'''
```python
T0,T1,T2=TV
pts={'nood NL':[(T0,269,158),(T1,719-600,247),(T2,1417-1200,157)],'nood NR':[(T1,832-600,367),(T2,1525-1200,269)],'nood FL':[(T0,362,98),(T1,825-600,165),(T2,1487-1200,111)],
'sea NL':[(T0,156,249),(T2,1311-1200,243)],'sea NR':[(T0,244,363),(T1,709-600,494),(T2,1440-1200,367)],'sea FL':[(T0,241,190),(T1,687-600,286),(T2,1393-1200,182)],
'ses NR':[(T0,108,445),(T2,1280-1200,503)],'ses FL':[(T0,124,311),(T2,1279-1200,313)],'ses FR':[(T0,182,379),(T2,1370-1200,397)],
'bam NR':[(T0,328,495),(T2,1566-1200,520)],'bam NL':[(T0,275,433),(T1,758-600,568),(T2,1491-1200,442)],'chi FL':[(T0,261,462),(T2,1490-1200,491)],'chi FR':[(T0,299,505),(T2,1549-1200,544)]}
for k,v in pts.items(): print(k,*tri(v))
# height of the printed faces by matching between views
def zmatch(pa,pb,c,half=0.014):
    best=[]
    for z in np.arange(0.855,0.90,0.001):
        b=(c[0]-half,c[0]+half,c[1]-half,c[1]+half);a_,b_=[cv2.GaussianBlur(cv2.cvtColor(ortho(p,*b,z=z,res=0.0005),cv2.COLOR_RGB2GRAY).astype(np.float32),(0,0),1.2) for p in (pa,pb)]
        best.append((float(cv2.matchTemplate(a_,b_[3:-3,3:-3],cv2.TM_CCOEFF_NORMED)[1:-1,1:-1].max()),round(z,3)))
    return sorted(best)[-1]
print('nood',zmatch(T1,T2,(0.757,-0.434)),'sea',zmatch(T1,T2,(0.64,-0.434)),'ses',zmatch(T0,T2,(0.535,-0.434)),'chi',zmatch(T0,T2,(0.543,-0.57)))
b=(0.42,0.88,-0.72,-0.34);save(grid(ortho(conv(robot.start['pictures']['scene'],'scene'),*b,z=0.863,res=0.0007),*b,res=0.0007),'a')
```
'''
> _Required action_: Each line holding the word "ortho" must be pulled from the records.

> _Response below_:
        b=(c[0]-half,c[0]+half,c[1]-half,c[1]+half);a_,b_=[cv2.GaussianBlur(cv2.cvtColor(ortho(p,*b,z=z,res=0.0005),cv2.COLOR_RGB2GRAY).astype(np.float32),(0,0),1.2) for p in (pa,pb)]
b=(0.42,0.88,-0.72,-0.34);save(grid(ortho(conv(robot.start['pictures']['scene'],'scene'),*b,z=0.863,res=0.0007),*b,res=0.0007),'a')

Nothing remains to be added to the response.